Commissioning in education

Using the notion of commissioning in education is one of the main research agendas in our educational technology subgroup. However, commissioning is a very general term that is used in a variety of ways. Below, I will try to explain what I mean when I say commissioning in education and especially as it applies to the general commissioning platform that we are working on.

In the North East, as well as in most other regions, there is a wealth of intellectual, social, and physical resources that are under-utilized, and in some cases not utilized at all, despite their great potential to contribute to improving the learning experience and social capital of students. A number of initiatives have been made by individuals or organizations to link schools and businesses, public sector, and non-profit organisations, but these are done on a small scale and require a significant amount of coordination. These initiatives have usually proved to be very successful, with benefits to all the partners involved, but due to the amount of effort required to coordinate them, they remain small initiatives lasting only for a limited period of time. Our goal is to build a platform that can play a major role in building school-community partnerships with minimum manual coordination to ensure scalability and sustainability. It is an ambitious goal with many challenges, but that’s what makes it interesting and worthy of being a major research project.

Accordingly, the platform needs to support the following main features:

  • Allow anybody, including students, parents or local businesses, to propose a campaign, learning resource or data collection.
  • Provide tools and channels to help in promoting this idea with the aim of collecting enough endorsements to validate the need and support for any proposal.
  • Once enough support has been gathered, the platform must provide the mechanisms to prepare the required resources. This stage will vary largely depending on the proposed idea.

The main roles identified here are those of the idea proposer, supporters, contributors, and users/beneficiaries. Any person or organisation can play any of these roles. That is, while a local organisation can commission a school to carry out a certain project-based learning activity that has an educational benefit, the school, or even the students themselves, can commission the community members to contribute resources or collect data for them to use in school projects. The platform must therefore allow for a reciprocal relationship between the schools and their communities.

A commissioning platform in practice

Here is an example scenario of how the commissioning platform can be used:

A village shop owner wants to increase awareness about the benefits of shopping from the local village shop versus larger city supermarkets.

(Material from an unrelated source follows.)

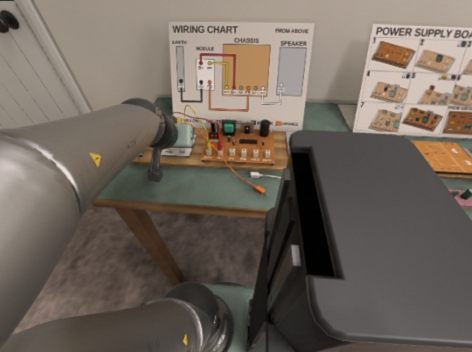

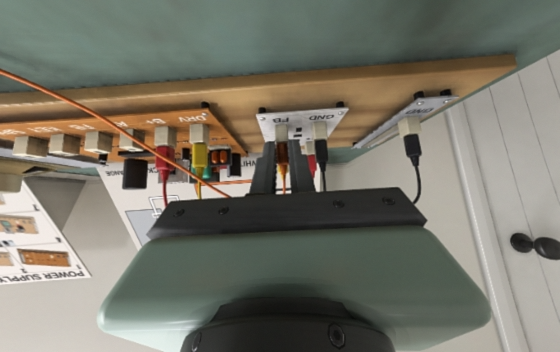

The owner proposes the idea on the platform with the aim of commissioning students of the village school to lead an awareness campaign on the benefits of using local shops.

The idea gains support from other shop owners and some parents, and a geography teacher at the local school learns about the project.

The project moves to the design phase. The shop owners, with the help of the teacher, shape this idea into a project-based learning activity with clear learning goals. They agree on some key points to address, a time scale, and possible outcomes, such as flyers and an awareness video.

This ends up being a well-defined project-based learning activity that ticks a number of learning objectives around economy, society, environment, effects, and change; one that other teachers can use for their local areas as well.

Whilst carrying out the project, the students decide to start their own commissioning activity where they commission the local community to record short videos on mobile phones and provide data for the students to use to produce their flyers and awareness video.